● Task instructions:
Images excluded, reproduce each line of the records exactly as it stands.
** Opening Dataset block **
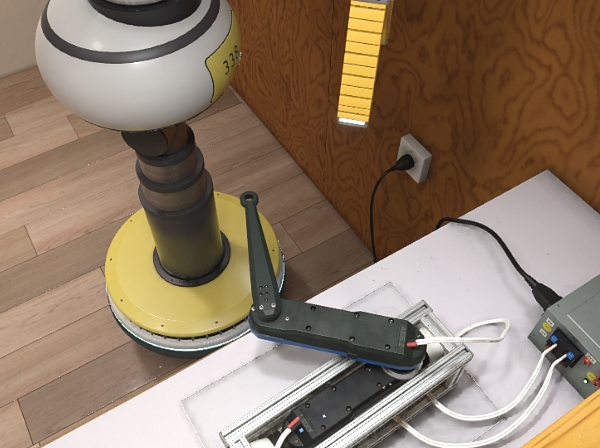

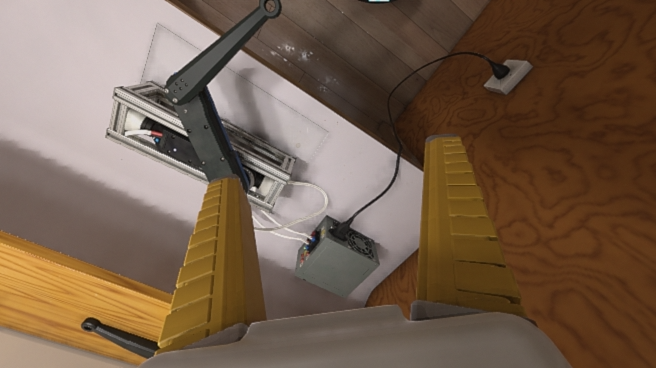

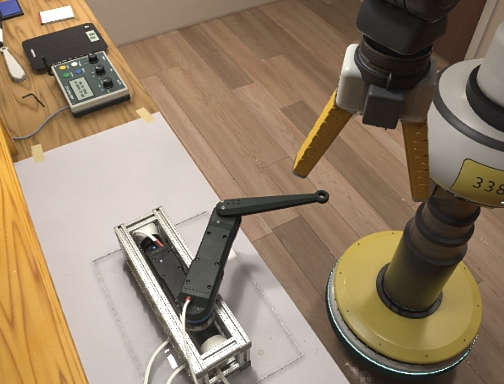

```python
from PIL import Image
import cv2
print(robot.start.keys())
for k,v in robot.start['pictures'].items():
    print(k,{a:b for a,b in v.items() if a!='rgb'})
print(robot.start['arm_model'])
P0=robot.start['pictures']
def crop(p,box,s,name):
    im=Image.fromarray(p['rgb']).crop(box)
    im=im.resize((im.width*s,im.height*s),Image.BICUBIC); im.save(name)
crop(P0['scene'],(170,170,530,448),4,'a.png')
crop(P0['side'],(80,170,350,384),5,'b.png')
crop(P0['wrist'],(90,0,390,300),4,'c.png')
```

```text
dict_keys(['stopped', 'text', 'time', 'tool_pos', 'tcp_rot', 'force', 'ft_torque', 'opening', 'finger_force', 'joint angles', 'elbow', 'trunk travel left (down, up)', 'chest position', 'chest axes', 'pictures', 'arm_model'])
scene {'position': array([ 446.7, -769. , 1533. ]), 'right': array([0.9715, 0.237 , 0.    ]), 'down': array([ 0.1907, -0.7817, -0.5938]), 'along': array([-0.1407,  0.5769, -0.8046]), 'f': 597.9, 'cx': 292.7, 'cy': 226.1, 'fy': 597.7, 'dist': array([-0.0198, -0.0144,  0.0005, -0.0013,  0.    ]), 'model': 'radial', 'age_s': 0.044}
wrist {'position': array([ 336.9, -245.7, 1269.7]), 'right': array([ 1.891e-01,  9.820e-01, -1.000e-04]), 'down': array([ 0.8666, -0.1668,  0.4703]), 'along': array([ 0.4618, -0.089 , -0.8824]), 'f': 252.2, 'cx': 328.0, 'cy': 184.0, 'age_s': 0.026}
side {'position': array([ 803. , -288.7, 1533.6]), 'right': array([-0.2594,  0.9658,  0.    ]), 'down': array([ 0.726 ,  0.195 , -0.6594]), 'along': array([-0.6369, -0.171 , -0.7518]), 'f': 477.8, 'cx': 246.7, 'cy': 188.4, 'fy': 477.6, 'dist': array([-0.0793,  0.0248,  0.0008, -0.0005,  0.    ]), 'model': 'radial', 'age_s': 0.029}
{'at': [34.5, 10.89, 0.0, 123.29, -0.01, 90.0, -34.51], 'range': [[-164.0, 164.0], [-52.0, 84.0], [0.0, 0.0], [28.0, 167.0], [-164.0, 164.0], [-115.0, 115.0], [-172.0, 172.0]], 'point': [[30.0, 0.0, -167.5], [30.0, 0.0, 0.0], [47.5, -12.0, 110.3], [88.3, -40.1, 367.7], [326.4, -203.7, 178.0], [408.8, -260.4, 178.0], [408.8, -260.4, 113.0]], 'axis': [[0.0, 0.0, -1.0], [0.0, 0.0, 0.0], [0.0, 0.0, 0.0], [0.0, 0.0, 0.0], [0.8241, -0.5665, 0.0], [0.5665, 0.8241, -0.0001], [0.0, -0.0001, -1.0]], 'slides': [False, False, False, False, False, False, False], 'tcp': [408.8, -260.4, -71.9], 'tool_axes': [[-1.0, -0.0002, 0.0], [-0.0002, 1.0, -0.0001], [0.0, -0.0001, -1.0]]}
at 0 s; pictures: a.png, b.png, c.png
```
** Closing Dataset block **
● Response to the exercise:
```python
from PIL import Image
import cv2
print(robot.start.keys())
for k,v in robot.start['pictures'].items():
    print(k,{a:b for a,b in v.items() if a!='rgb'})
print(robot.start['arm_model'])
P0=robot.start['pictures']
def crop(p,box,s,name):
    im=Image.fromarray(p['rgb']).crop(box)
    im=im.resize((im.width*s,im.height*s),Image.BICUBIC); im.save(name)
crop(P0['scene'],(170,170,530,448),4,'a.png')
crop(P0['side'],(80,170,350,384),5,'b.png')
crop(P0['wrist'],(90,0,390,300),4,'c.png')
```

```text
dict_keys(['stopped', 'text', 'time', 'tool_pos', 'tcp_rot', 'force', 'ft_torque', 'opening', 'finger_force', 'joint angles', 'elbow', 'trunk travel left (down, up)', 'chest position', 'chest axes', 'pictures', 'arm_model'])
scene {'position': array([ 446.7, -769. , 1533. ]), 'right': array([0.9715, 0.237 , 0.    ]), 'down': array([ 0.1907, -0.7817, -0.5938]), 'along': array([-0.1407,  0.5769, -0.8046]), 'f': 597.9, 'cx': 292.7, 'cy': 226.1, 'fy': 597.7, 'dist': array([-0.0198, -0.0144,  0.0005, -0.0013,  0.    ]), 'model': 'radial', 'age_s': 0.044}
wrist {'position': array([ 336.9, -245.7, 1269.7]), 'right': array([ 1.891e-01,  9.820e-01, -1.000e-04]), 'down': array([ 0.8666, -0.1668,  0.4703]), 'along': array([ 0.4618, -0.089 , -0.8824]), 'f': 252.2, 'cx': 328.0, 'cy': 184.0, 'age_s': 0.026}
side {'position': array([ 803. , -288.7, 1533.6]), 'right': array([-0.2594,  0.9658,  0.    ]), 'down': array([ 0.726 ,  0.195 , -0.6594]), 'along': array([-0.6369, -0.171 , -0.7518]), 'f': 477.8, 'cx': 246.7, 'cy': 188.4, 'fy': 477.6, 'dist': array([-0.0793,  0.0248,  0.0008, -0.0005,  0.    ]), 'model': 'radial', 'age_s': 0.029}
{'at': [34.5, 10.89, 0.0, 123.29, -0.01, 90.0, -34.51], 'range': [[-164.0, 164.0], [-52.0, 84.0], [0.0, 0.0], [28.0, 167.0], [-164.0, 164.0], [-115.0, 115.0], [-172.0, 172.0]], 'point': [[30.0, 0.0, -167.5], [30.0, 0.0, 0.0], [47.5, -12.0, 110.3], [88.3, -40.1, 367.7], [326.4, -203.7, 178.0], [408.8, -260.4, 178.0], [408.8, -260.4, 113.0]], 'axis': [[0.0, 0.0, -1.0], [0.0, 0.0, 0.0], [0.0, 0.0, 0.0], [0.0, 0.0, 0.0], [0.8241, -0.5665, 0.0], [0.5665, 0.8241, -0.0001], [0.0, -0.0001, -1.0]], 'slides': [False, False, False, False, False, False, False], 'tcp': [408.8, -260.4, -71.9], 'tool_axes': [[-1.0, -0.0002, 0.0], [-0.0002, 1.0, -0.0001], [0.0, -0.0001, -1.0]]}
at 0 s; pictures: a.png, b.png, c.png
```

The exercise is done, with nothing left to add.